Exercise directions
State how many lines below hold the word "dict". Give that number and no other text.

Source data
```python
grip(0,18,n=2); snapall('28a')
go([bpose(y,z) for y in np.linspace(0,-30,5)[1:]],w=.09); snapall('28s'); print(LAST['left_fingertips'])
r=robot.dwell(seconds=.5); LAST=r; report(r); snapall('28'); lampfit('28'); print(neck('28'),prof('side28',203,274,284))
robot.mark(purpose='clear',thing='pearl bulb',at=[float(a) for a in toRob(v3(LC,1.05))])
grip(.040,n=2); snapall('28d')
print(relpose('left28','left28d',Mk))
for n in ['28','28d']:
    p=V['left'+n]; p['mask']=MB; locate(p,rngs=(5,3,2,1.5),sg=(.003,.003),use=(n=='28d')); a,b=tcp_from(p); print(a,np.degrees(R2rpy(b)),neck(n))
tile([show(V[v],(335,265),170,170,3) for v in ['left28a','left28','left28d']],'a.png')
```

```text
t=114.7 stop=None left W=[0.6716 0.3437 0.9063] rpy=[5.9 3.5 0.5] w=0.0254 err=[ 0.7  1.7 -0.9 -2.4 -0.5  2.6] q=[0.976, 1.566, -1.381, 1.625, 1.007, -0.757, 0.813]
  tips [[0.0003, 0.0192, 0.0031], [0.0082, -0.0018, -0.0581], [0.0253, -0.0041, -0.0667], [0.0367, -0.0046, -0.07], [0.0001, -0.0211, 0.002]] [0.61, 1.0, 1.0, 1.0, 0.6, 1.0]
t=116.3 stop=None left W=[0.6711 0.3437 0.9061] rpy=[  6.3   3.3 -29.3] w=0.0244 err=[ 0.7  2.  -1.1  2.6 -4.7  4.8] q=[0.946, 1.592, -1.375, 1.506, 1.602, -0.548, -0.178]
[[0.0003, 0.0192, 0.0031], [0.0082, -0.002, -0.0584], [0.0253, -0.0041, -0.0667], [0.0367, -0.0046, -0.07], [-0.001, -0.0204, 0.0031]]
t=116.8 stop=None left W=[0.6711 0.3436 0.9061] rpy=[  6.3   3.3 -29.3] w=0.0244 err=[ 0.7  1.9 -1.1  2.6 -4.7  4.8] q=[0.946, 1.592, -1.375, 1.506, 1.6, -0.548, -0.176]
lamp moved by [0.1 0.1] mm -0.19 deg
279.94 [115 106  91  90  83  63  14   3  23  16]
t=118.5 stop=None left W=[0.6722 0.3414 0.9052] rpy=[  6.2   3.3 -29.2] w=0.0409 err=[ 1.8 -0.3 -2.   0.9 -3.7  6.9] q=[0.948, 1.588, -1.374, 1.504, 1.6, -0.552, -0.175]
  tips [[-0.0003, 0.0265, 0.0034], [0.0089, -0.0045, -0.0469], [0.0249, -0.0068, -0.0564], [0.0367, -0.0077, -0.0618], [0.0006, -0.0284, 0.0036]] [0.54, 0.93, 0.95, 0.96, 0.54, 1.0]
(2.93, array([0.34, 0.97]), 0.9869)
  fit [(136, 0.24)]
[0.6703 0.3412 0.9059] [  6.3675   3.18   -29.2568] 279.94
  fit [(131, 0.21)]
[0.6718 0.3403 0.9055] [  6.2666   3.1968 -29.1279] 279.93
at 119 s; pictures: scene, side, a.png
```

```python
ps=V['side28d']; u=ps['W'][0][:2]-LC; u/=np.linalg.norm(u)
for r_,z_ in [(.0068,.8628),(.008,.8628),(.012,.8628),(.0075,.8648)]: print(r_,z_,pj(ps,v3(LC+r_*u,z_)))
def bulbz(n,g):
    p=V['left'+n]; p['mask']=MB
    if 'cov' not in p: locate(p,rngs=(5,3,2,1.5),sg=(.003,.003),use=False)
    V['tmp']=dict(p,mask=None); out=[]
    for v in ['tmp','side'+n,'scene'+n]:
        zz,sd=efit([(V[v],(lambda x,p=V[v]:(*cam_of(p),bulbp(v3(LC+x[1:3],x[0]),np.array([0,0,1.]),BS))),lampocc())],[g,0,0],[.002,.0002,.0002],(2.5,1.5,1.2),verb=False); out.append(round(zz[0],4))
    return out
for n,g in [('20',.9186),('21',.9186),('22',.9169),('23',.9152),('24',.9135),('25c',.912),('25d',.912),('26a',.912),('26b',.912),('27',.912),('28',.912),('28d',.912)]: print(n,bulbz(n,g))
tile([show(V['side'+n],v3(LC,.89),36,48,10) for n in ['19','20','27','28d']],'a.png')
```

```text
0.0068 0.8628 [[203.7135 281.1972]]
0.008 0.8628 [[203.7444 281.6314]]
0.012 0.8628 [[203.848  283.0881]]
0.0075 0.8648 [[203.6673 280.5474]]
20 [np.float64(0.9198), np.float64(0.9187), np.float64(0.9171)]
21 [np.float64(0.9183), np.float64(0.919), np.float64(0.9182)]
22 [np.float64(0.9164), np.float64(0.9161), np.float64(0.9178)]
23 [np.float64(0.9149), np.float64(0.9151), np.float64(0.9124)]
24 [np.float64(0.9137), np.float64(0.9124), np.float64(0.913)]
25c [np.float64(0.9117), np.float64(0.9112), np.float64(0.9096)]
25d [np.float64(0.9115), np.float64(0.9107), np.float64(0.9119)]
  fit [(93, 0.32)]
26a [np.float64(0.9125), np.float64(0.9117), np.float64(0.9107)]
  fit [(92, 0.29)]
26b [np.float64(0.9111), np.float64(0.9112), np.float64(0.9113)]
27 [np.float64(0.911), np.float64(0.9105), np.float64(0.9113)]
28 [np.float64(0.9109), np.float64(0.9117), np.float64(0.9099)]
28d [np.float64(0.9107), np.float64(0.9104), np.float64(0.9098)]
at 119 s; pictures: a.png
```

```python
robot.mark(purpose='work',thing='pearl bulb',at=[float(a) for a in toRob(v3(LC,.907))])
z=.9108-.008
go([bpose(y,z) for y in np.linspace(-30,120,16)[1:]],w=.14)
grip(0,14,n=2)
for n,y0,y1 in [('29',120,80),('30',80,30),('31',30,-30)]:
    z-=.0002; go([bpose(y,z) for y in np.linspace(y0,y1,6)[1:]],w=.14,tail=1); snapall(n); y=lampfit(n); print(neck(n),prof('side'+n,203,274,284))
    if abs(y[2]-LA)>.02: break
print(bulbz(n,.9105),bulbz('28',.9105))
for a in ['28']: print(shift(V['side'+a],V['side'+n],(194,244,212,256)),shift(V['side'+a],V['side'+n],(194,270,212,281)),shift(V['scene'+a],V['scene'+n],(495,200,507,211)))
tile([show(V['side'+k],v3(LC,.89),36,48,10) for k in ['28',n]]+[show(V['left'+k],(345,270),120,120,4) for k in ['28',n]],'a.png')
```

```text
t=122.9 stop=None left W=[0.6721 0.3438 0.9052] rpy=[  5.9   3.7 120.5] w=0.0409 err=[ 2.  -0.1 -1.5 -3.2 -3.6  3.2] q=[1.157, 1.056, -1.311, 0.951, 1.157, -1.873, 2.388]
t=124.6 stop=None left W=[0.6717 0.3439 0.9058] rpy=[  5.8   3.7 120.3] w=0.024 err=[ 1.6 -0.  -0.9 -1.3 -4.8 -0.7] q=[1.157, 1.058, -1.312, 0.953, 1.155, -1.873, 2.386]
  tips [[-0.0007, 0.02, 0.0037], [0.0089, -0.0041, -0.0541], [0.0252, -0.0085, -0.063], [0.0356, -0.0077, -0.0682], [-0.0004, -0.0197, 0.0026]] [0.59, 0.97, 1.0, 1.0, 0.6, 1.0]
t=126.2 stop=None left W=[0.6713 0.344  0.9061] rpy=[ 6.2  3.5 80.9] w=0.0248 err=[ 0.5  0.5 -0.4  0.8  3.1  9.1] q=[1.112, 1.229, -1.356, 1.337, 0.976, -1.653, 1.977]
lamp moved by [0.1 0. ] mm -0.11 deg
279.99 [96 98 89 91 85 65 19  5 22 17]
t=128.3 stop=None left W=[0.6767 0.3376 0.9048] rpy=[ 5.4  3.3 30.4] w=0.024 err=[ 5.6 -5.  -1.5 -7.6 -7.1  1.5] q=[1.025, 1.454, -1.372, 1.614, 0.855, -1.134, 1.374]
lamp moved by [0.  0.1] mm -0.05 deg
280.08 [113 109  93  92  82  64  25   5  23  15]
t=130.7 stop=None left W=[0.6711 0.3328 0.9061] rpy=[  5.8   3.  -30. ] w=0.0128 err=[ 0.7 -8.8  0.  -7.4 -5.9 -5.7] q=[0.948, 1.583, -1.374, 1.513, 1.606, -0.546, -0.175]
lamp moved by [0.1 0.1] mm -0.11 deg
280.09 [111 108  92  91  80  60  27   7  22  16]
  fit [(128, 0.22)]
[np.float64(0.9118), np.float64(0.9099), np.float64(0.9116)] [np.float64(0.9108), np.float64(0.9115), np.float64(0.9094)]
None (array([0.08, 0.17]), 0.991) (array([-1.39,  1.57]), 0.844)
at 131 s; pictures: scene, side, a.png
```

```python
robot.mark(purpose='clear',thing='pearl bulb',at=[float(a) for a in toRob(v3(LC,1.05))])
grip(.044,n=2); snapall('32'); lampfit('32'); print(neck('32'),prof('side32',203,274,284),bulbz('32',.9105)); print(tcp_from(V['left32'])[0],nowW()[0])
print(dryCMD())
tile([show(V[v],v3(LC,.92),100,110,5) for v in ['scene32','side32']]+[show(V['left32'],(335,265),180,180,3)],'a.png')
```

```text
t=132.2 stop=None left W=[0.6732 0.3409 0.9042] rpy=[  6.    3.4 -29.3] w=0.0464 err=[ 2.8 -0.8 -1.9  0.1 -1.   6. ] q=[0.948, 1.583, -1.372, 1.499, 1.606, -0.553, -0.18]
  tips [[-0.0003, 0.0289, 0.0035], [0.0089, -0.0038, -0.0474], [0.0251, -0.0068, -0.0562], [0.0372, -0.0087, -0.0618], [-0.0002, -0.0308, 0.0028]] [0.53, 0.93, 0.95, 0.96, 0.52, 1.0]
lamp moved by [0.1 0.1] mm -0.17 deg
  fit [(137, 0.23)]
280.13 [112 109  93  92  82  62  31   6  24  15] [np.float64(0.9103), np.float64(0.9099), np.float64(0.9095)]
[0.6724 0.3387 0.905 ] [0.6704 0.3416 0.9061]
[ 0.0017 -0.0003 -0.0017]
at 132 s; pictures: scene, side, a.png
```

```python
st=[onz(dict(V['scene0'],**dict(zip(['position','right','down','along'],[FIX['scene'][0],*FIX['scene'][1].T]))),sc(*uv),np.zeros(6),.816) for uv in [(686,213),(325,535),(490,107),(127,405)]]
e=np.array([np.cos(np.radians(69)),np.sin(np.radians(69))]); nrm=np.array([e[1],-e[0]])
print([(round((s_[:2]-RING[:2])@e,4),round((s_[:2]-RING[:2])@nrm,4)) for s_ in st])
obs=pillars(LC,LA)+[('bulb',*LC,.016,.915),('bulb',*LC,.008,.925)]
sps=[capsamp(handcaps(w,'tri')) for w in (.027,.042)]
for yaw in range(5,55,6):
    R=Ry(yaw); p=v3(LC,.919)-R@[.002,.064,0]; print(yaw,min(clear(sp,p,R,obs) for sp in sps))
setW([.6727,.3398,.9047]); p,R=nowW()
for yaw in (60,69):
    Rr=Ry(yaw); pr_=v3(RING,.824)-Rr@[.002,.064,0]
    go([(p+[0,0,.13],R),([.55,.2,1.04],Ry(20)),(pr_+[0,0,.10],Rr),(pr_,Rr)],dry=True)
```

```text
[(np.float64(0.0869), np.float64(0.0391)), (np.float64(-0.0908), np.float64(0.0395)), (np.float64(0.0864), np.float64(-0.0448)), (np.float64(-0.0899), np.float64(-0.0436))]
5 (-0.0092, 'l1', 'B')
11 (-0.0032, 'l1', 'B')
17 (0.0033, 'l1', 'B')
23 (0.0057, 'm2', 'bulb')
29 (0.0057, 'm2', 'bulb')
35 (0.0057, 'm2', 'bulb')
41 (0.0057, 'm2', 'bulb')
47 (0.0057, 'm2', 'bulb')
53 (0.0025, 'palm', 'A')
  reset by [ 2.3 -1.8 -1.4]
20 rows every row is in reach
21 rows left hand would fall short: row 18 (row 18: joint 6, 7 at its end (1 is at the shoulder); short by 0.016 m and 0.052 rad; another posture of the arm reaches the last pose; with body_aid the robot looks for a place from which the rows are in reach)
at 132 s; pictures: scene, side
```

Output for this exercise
2